UC Health alerting patients about leaked medical records

The Cincinnati-area hospital network UC Health is alerting just over 1,000 patients that their medical records were part of a data security lapse and to monitor their credit accounts.

Emails containing patient names, birth dates, medical record numbers and other personal information were inadvertently sent to the wrong email address in nine separate incidents dating back to Aug. 2014, UC Health announced Saturday.

The UC Health group includes University of Cincinnati Medical Center, West Chester Hospital, and UC Physicians, a group of nearly 800 doctors, as well as other sites.

The university-affiliated health system learned in September this year the emails intended to be sent internally within the organization were mistakenly sent to an incorrect email address at a similar domain, according to UC.

In another example so far this year, Community Mercy Health Partners, which is a division of Cincinnati-based system Mercy Health that operates hospitals in Springfield and Urbana, mistakenly sent invoices containing private health information to the wrong recipients, affecting about 2,000 patients.

“In general that’s kind of the issue facing health care right now is less mature defenses and higher value information,” said John DiMaggio, chief executive officer for BlueOrange Consulting, a Columbus-area firm providing services for medical data security.

Unlike a credit card that can be turned off when suspicious purchases are charged to an account, a compromise of medical information containing important Social Security and other numbers might be used to make fraudulent insurance claims or to apply for loans. To catch the latter, a person would want to monitor their credit reports as well as financial statements and the bad activity might not be caught as quickly, DiMaggio said.

Letters have been sent to involved UC Health patients. The network is not aware of any attempt to misuse the information, but UC Health officials are advising those whose information is at risk to monitor their statements.

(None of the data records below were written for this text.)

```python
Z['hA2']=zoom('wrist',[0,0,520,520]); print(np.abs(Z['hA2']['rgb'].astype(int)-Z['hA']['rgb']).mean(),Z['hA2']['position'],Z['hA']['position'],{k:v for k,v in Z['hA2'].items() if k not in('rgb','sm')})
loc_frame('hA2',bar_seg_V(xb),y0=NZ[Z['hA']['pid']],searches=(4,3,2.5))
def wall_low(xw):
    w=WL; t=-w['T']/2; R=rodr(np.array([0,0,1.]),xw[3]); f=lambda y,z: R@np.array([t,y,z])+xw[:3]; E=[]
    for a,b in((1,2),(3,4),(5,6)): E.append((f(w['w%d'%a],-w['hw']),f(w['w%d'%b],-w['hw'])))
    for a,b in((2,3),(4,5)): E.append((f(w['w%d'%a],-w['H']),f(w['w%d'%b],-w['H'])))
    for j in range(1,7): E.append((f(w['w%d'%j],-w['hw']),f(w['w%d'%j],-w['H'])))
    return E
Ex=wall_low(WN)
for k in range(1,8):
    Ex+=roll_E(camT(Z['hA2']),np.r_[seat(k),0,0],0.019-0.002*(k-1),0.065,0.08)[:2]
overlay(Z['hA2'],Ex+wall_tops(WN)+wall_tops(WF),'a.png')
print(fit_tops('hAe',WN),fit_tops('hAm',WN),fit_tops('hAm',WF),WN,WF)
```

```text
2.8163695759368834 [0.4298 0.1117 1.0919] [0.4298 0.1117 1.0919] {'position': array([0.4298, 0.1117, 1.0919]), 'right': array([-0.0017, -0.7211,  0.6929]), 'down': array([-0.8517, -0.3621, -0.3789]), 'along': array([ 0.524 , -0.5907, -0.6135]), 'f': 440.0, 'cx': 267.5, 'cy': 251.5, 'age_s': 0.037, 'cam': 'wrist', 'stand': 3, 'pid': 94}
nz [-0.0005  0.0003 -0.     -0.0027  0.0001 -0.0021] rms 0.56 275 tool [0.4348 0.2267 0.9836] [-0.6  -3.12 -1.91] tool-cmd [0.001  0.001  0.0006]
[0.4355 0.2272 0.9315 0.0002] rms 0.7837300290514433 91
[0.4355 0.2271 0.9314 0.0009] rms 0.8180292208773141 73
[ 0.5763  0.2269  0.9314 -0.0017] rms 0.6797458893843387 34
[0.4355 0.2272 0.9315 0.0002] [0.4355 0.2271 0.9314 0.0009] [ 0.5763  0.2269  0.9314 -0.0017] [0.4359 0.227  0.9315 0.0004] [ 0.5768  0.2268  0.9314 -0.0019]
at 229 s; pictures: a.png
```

Also, a special call center has been set up to assist notified patients. For more information, contact 1-855-907-3146 from 8 a.m. to 8 p.m. Mondays through Fridays.

UC Health did not respond to requests for comment by deadline Monday about the incident.

However, on Tuesday, network spokeswoman Diana Lara said, “UC Health takes very seriously our role of safeguarding the personal information of our patients and using it in an appropriate manner. We were proactive. When we found out is when we began our investigation.”

Health providers are required to comply with federal law on patient privacy, and must report to the U.S. Department of Health and Human Services breaches of unsecured protected health information when it affects 500 or more individuals. A list of breaches posted online shows there have been about 226 incidents nationwide so far this year at hospitals, doctor practices and other providers, compared to 284 all of last year, according to the website.

Just in Ohio, about eight medical providers statewide have reported data security issues to date in 2015 not including the most recent discovery at UC Health. Ohioans’ protected patient information has been compromised due to a missing hard drive, invoices sent to the wrong person, and mistakenly trashed binders as well as a potential information technology hack and other reasons. Last year, Ohio health providers reported 10 breaches to the federal government, according to the health department’s website.

“There’s been an incentive for hospitals to move towards electronic systems and most are,” said Andrea Perry, chief privacy officer for Ohio Health Information Partnership, a nonprofit that contracts with hospitals and doctors to help transmit electronic medical records between providers. The health information exchange is live at 101 hospitals across Ohio including Middletown hospital Atrium Medical Center and Dayton Children’s Hospital, according to the group. However, UC Health is part of a different exchange with The Health Collaborative.

“There’s a lot of benefits to having medical information electronically available. The big thing is a physician having the information they need when they need it,” Perry said. “There are very stringent standards that are required by (law) that all physician practices and hospitals have to meet.”